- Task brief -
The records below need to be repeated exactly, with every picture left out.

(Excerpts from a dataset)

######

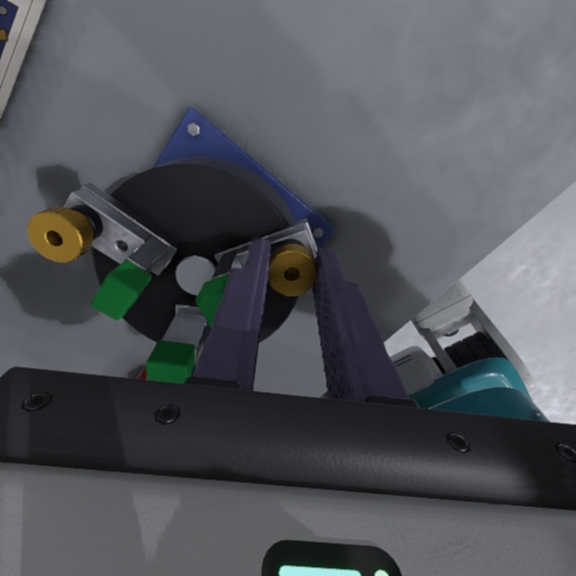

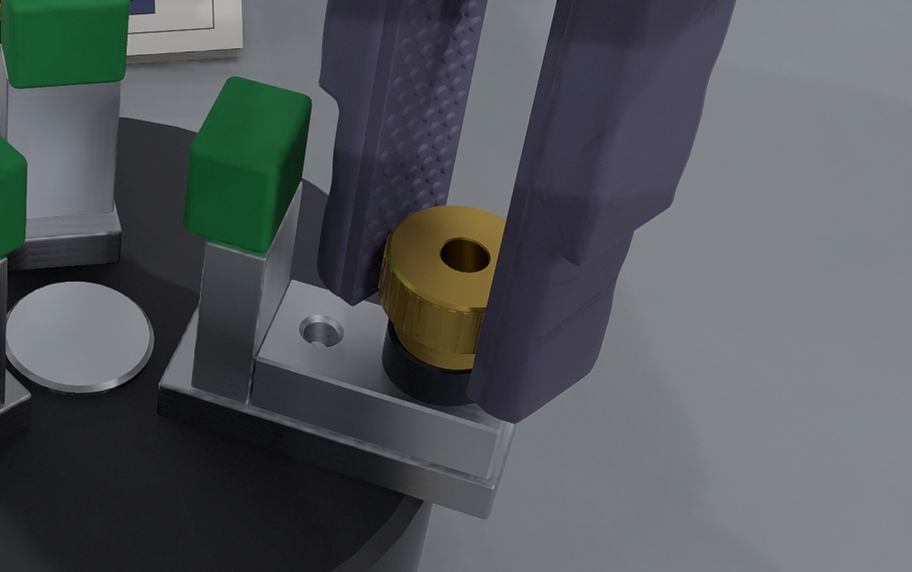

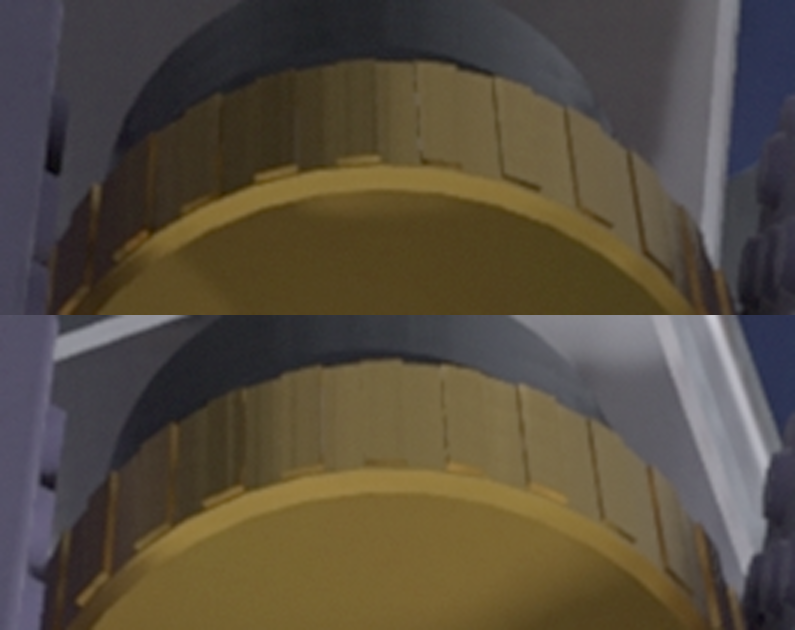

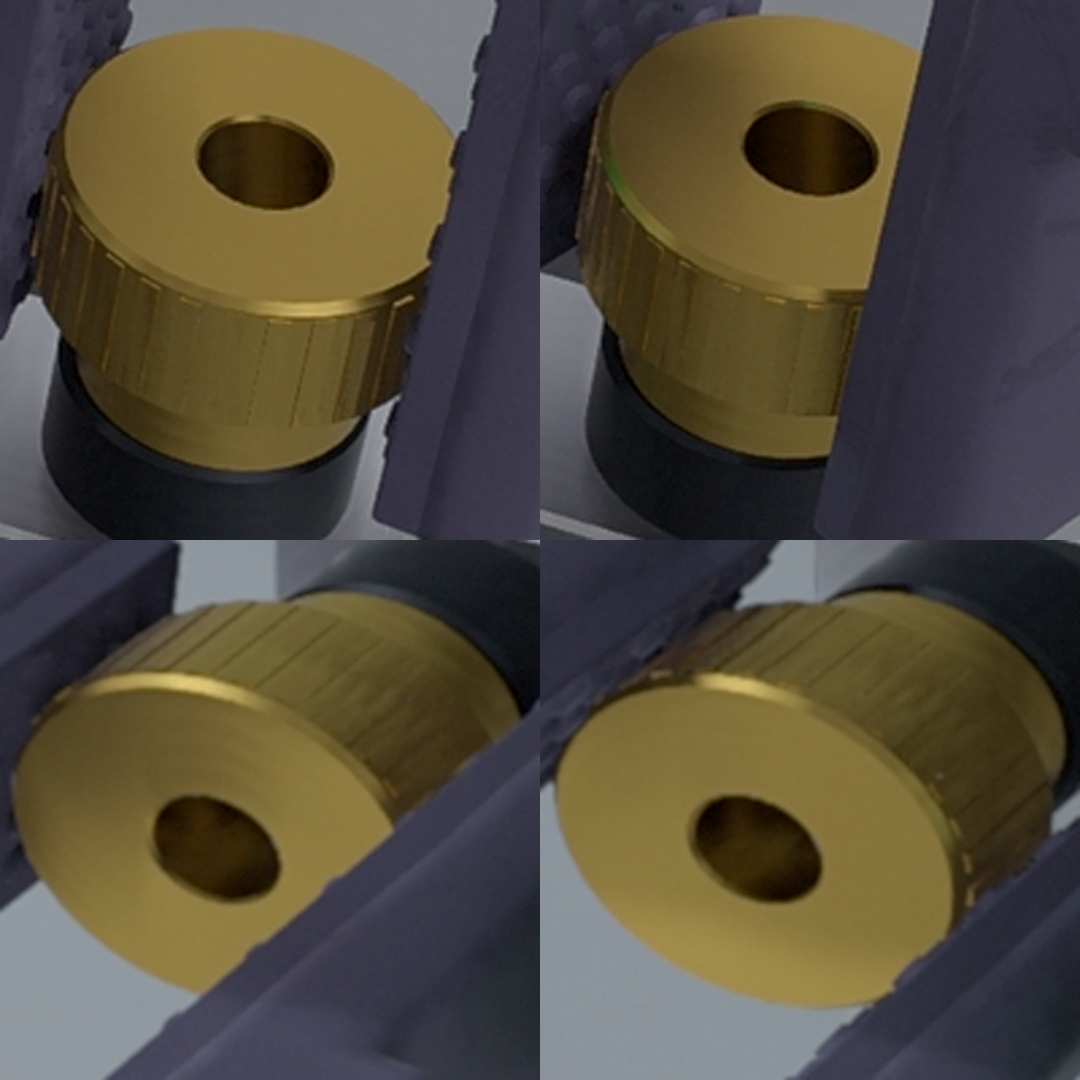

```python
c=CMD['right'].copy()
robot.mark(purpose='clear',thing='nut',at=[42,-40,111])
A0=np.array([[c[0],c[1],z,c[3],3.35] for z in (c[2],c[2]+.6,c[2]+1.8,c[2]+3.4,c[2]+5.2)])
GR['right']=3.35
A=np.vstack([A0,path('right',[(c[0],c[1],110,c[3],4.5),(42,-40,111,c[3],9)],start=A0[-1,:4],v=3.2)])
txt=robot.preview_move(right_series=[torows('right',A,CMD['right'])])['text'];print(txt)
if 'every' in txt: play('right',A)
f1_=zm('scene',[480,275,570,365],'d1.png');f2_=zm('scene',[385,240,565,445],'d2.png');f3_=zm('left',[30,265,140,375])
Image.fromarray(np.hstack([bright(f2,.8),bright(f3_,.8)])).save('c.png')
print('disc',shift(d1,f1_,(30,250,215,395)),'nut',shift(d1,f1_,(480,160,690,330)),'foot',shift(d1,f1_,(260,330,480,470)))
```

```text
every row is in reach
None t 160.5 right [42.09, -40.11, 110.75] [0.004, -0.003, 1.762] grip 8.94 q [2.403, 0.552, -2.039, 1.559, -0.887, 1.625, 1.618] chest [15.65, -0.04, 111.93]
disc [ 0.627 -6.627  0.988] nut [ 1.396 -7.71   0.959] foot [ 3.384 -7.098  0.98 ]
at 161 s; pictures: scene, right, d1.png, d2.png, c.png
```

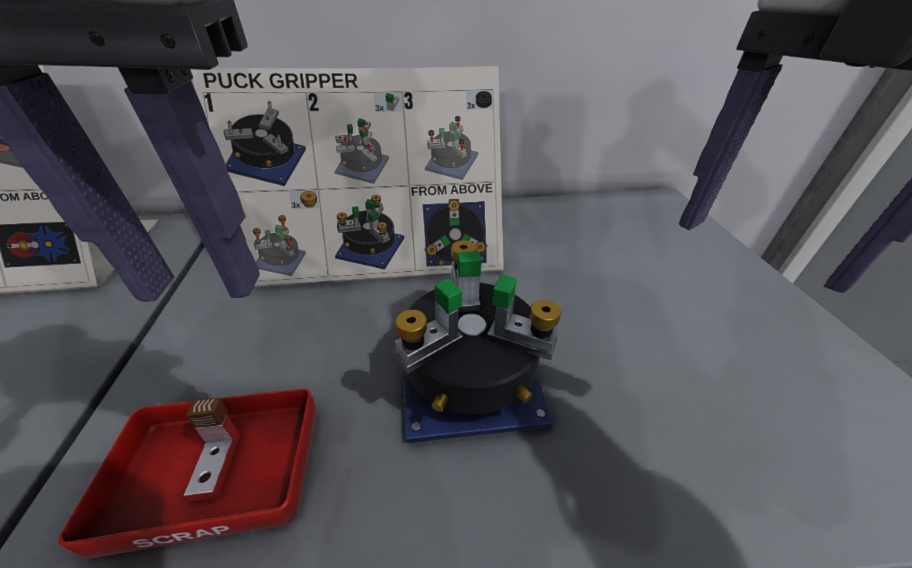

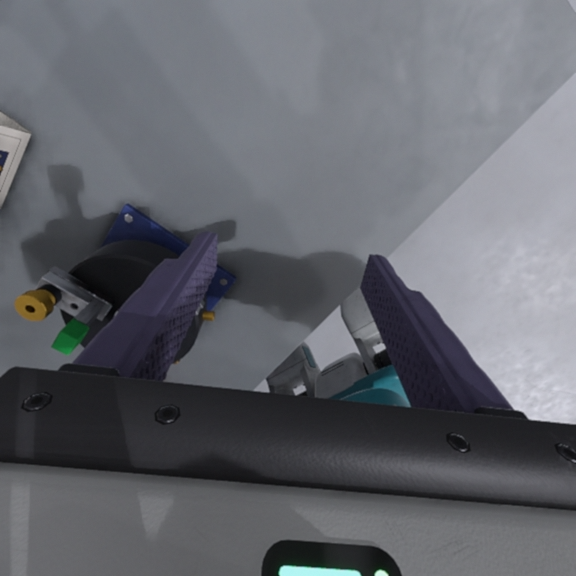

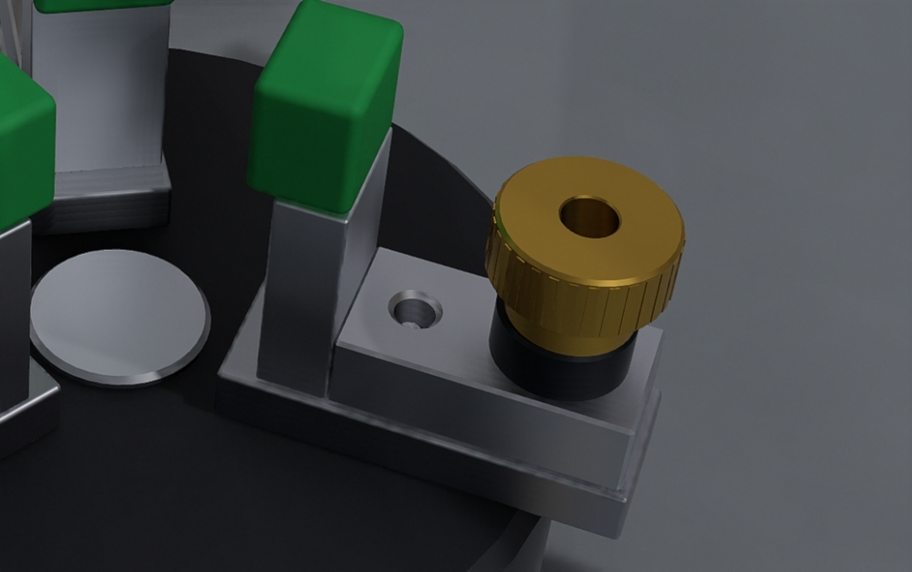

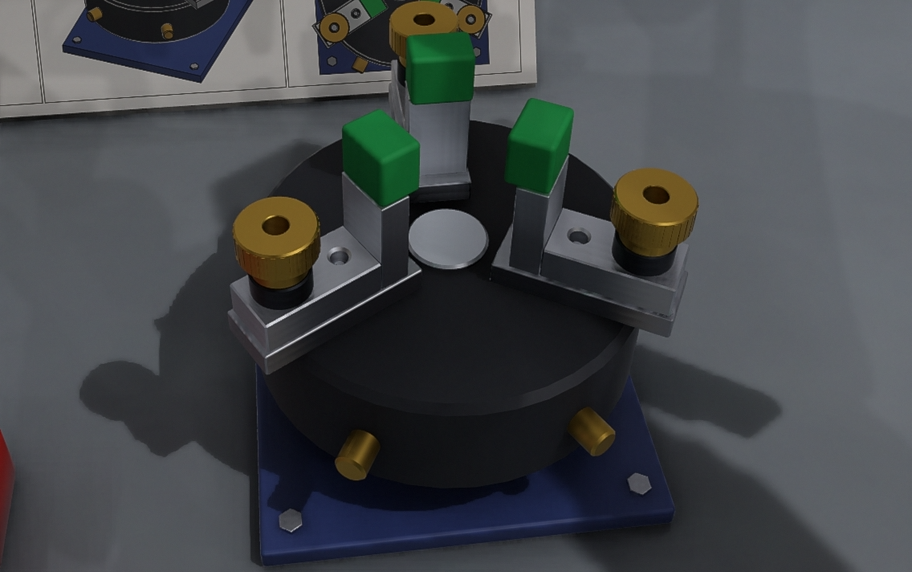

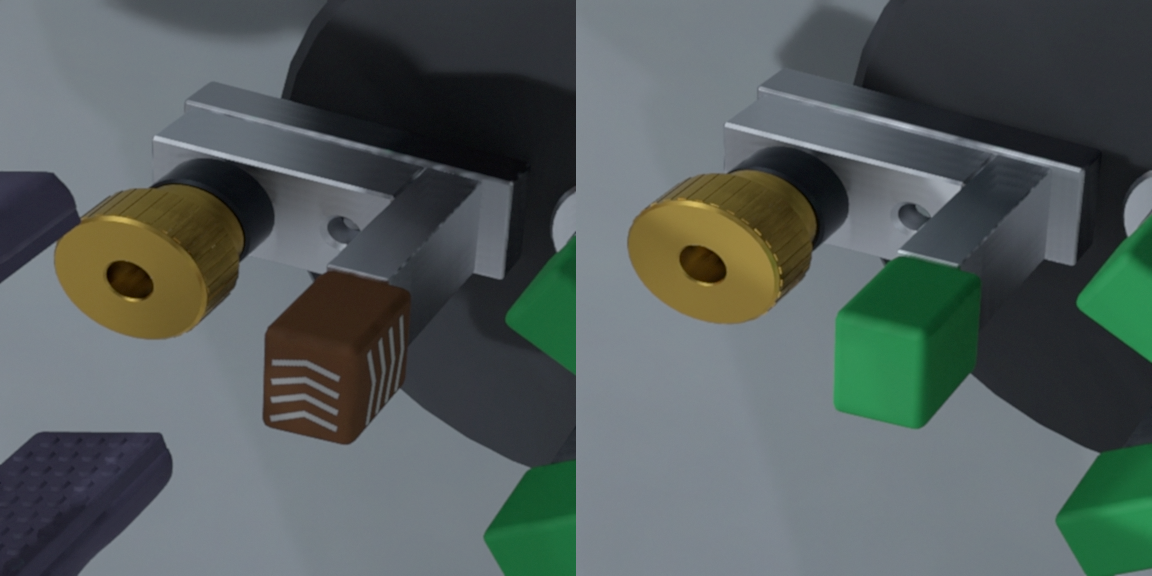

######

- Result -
```python
c=CMD['right'].copy()
robot.mark(purpose='clear',thing='nut',at=[42,-40,111])
A0=np.array([[c[0],c[1],z,c[3],3.35] for z in (c[2],c[2]+.6,c[2]+1.8,c[2]+3.4,c[2]+5.2)])
GR['right']=3.35
A=np.vstack([A0,path('right',[(c[0],c[1],110,c[3],4.5),(42,-40,111,c[3],9)],start=A0[-1,:4],v=3.2)])
txt=robot.preview_move(right_series=[torows('right',A,CMD['right'])])['text'];print(txt)
if 'every' in txt: play('right',A)
f1_=zm('scene',[480,275,570,365],'d1.png');f2_=zm('scene',[385,240,565,445],'d2.png');f3_=zm('left',[30,265,140,375])
Image.fromarray(np.hstack([bright(f2,.8),bright(f3_,.8)])).save('c.png')
print('disc',shift(d1,f1_,(30,250,215,395)),'nut',shift(d1,f1_,(480,160,690,330)),'foot',shift(d1,f1_,(260,330,480,470)))
```

```text
every row is in reach
None t 160.5 right [42.09, -40.11, 110.75] [0.004, -0.003, 1.762] grip 8.94 q [2.403, 0.552, -2.039, 1.559, -0.887, 1.625, 1.618] chest [15.65, -0.04, 111.93]
disc [ 0.627 -6.627  0.988] nut [ 1.396 -7.71   0.959] foot [ 3.384 -7.098  0.98 ]
at 161 s; pictures: scene, right, d1.png, d2.png, c.png
```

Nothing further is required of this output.